Indian bestselling author Amish Tripathi and British novelist Nicholas Shakespeare suggest going there with an open mind. Whereas Shakespeare uses such a festival to get book suggestions from other writers, Tripathi asks you to take time to check out authors you did not know about. “Browsing and discovering new thoughts is delightful, whether in a bookstore or at a Litfest,” he says. Also, don’t forget to take the copy of the book of your favourite author, like festival regular, journalist Sohini Mitter does, and possibly get a coveted autograph. All this is fine, but associate director of the festival, Antoine Lewis, cautions you to be early, because the doors close on time.
What to wear?
Things are bound to get complicated before you leave home. Should you bring out that tattered torn jeans from the corner of the cupboard to go with those worn out slippers or should you be dapper, a la Shashi Tharoor? Stand-up comedian and author Radhika Vaz, who will be attending the festival, has ruffled feathers and has many fans of her act, What to wear, where she ponders over this dilemma. Her elaborate response, “Just wear whatever.” She adds that though dressing for festivals is a deal, she does not consider it a problem as long as there’s no pressure from people. “The purpose of going there sort of fails when you become this ‘oh-look-at-me conscious’ person,” she says.
What to ask?
You’re at the venue. You’ve found a seat and are nodding your head to words that writers say, and are laughing a little too much at the wit on display. But then, you realise you have many questions for them. Should you just keep it to yourself? Certainly not according to Lewis. But it is preferable if your question is a question. “The problem with most Indians is that they don’t ask questions, they make statements,” he says. Mitter adds that the authors also like it if your questions are related to the session. Questions like, “Does the cascading flow of your words get you lucky with women?” (once asked to Tharoor) or asking for a phone number (once requested to Tripathi) are not encouraged. Tripathi suggests that you keep your words a little gentle. “During a litfest that I was speaking at, a person made rude remarks about Lord Ram after a session I had addressed. While I have no problems with anyone questioning or being critical of God, I feel the manner in which you do it has to be graceful and dignified,” he says.
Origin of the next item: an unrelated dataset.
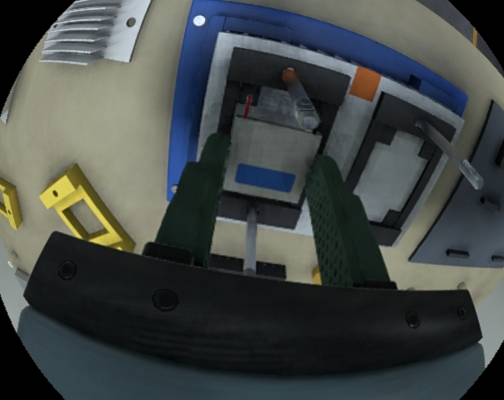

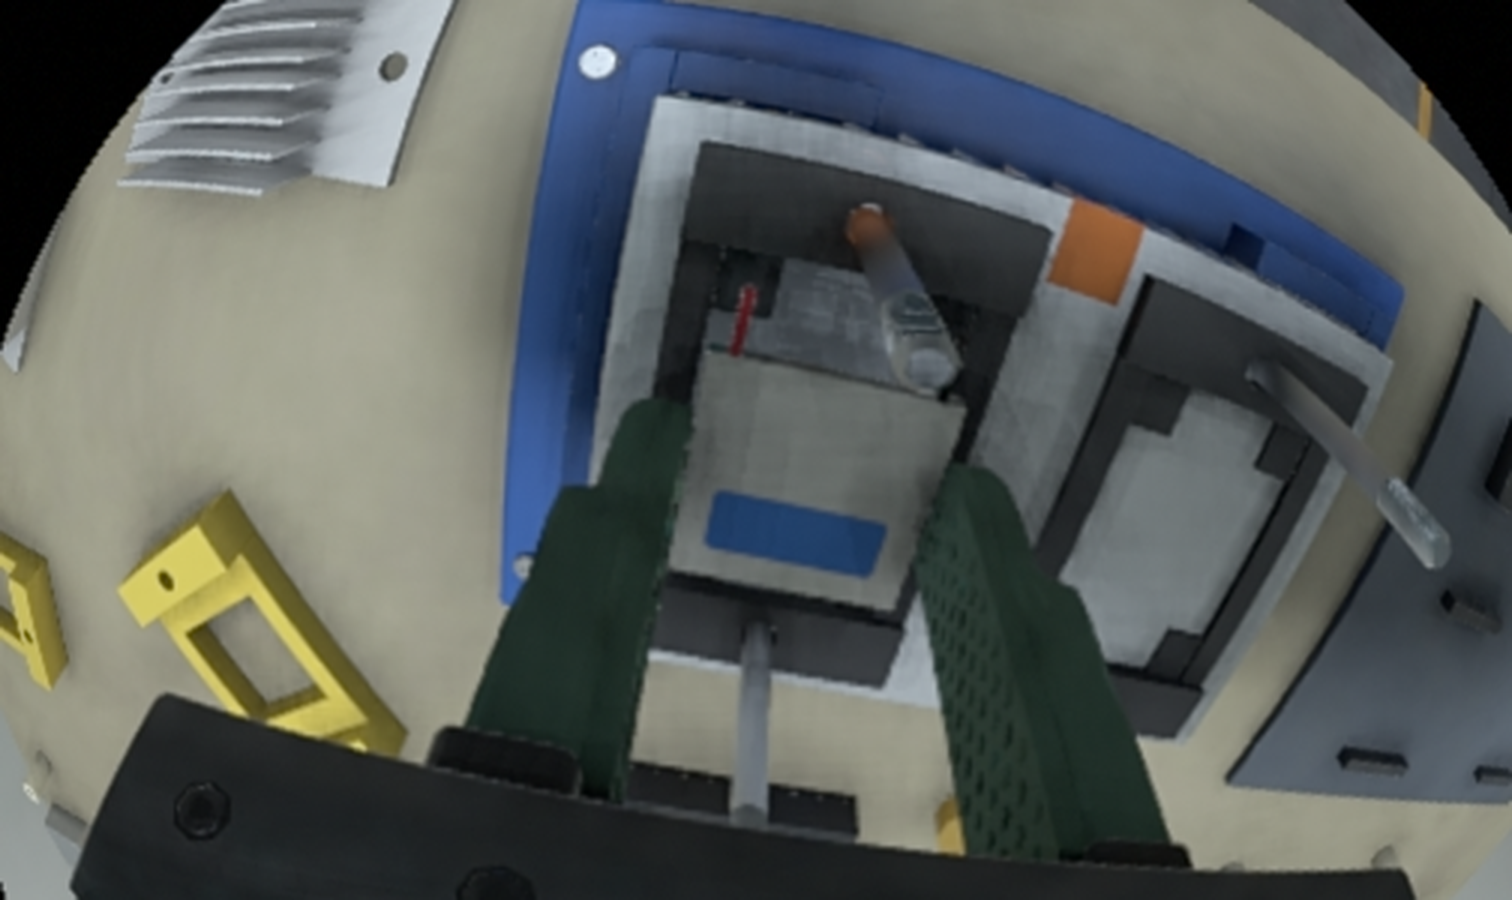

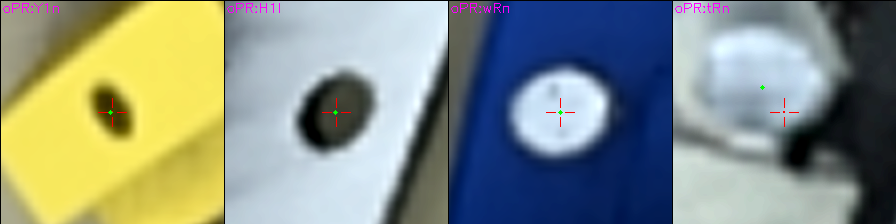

Lewis sums up, “Don’t feel shy. Just make sure you’re well-behaved.”
Log on to: http://2016.tatalitlive.in/
The mystery man
British mystery novelist Martin Amis is a star entrant this year. He said hello from home over mail. “I am excited about visiting the world’s largest democracy. And the more so, perhaps, now that the West's largest democracy, America, has just made such an impetuous choice of leader,” he says. Among Indian authors, he has read Nirad Chaudhuri, the Naipauls (Vidya and Shiva), Vikram Seth, Salman Rushdie, and Rohinton Mistry among Indians.